Occasionally, Wilson sneaks away from her two young children and husband to go dipping on her own. “I’ve driven to a space to meditate for a bit when I needed a bit of space,” she says. “Then I start taking my clothes off and going in. There is an initial resistance, but after a while, you relax into it. I just take a few deep breaths and feel my body sink into the cold water. It’s always so refreshing, exhilarating.”

There are many well-known benefits of swimming outdoors, especially when the water is cold. “On one level, it's positive to be active and experience nature, which helps, for example, in terms of mood, increased self-esteem and lower risk for depression,” explains Ana Batista, a Stockholm psychologist. “And we also know that swimming positively affects muscle relaxation and blood circulation, increasing the blood flow to the brain, which helps slow cognitive decline, improve sleep, and reduce stress. When we swim in cold water, these effects are emphasised by the exposure to cold, which adds an exciting component to the experience.”

Photo: Benjamin Tarp

To swim in the nude outside offers another dimension of wellness, too.

“It can be a powerful healing experience, especially for those who feel disconnected from their bodies,” says Batista. “Immersing in the wilderness, without the protective boundaries of clothing, can bring a sense of acceptance and reconciliation with that part of ourselves with which we might have been in conflict. In a way, it's a return to nature, which metaphorically, but also quite literally, represents a return to ourselves.”

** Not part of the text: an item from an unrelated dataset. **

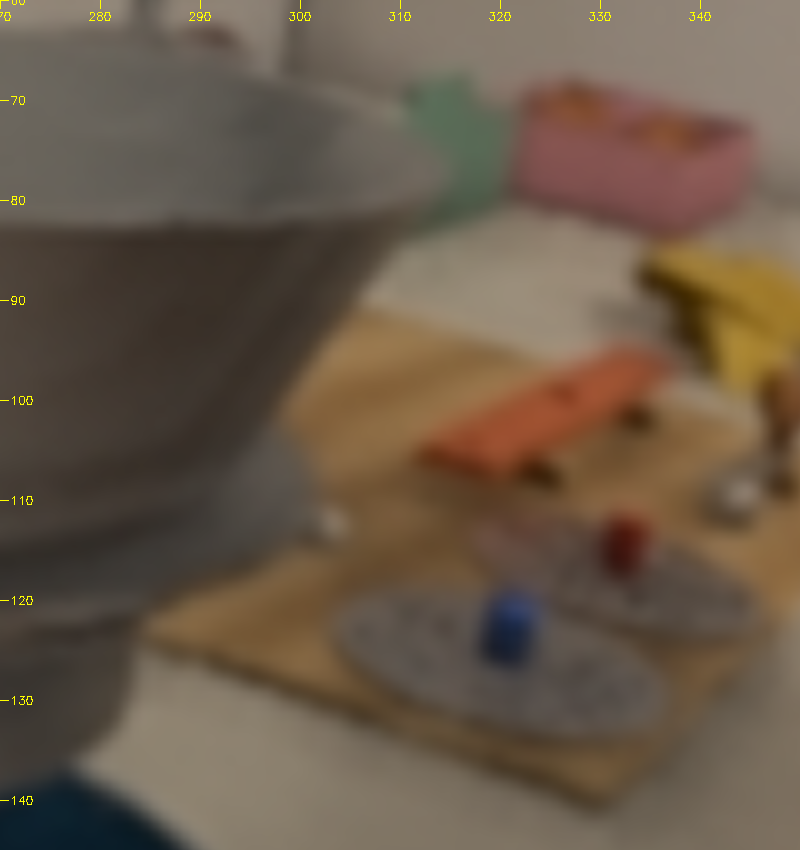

When Elisabeth Paul first dipped outside without anything on she was confronted with her own views of her body when the women jumping in with her felt no shame taking off all their clothes. “I don’t see myself as prudish but I’m also not an exhibitionist,” the 35-year-old says. “I see myself as open to things, and I think that day really made an impression on me, because I really wanted to feel free and natural in my body like the others seemed to be.”

By not covering myself, my body gets to move through the world like it’s allowed to exist

Elisabeth Paul

Photo: Getty

Moving to Aarhus, Denmark in 2020, nude bathing became part of Paul’s daily routine. “Here, there’s a sauna and winter swimming club where the rule is that if you want to bathe there, it’s got to be naked,” she explains. “Mostly I go alone, either first thing in the morning, where I share the bathing bridge with the happiest old, naked people you could ever meet, or later in the afternoon and evening when it feels warmest. Other times I go with friends, or with my boyfriend.”

No matter the temperature of the water, Paul feels the urge to dip in the water, if only for a few seconds. “To start with, if I think about it too much, I could psych myself out,” she says. “I need to just do it, no hesitating. It’s off with the clothes, into the water. It’s cold, breathe, lower myself in, and feel so alive. It does something amazing for both my body and my mind. I feel warmer, like my circulation is kicked into gear, connected to myself and to my surroundings. I feel fresh, calm, happy, and alert, like a reset.”

As time has passed, Paul no longer feels shame about swimming in the nude and embraces it as a time to really connect with herself and her body. “When I swim naked, I feel like myself,” she says. It also gives her the opportunity to let go of the external pressure that is often felt by women in society. “I’m not thinking about how I look or hating on some part of me I want to hide. It doesn’t bother me if someone finds me attractive or not. My body isn’t to be an object of someone’s gaze or something that needs to live up to some standard in order to be exposed.

"By not covering myself, my body gets to move through the world like it’s allowed to exist. The focus is on what my body can do, what it does in interaction with the water, what it feels like to just be. And I take that feeling with me out of the water. The body and the mind are one and the same.”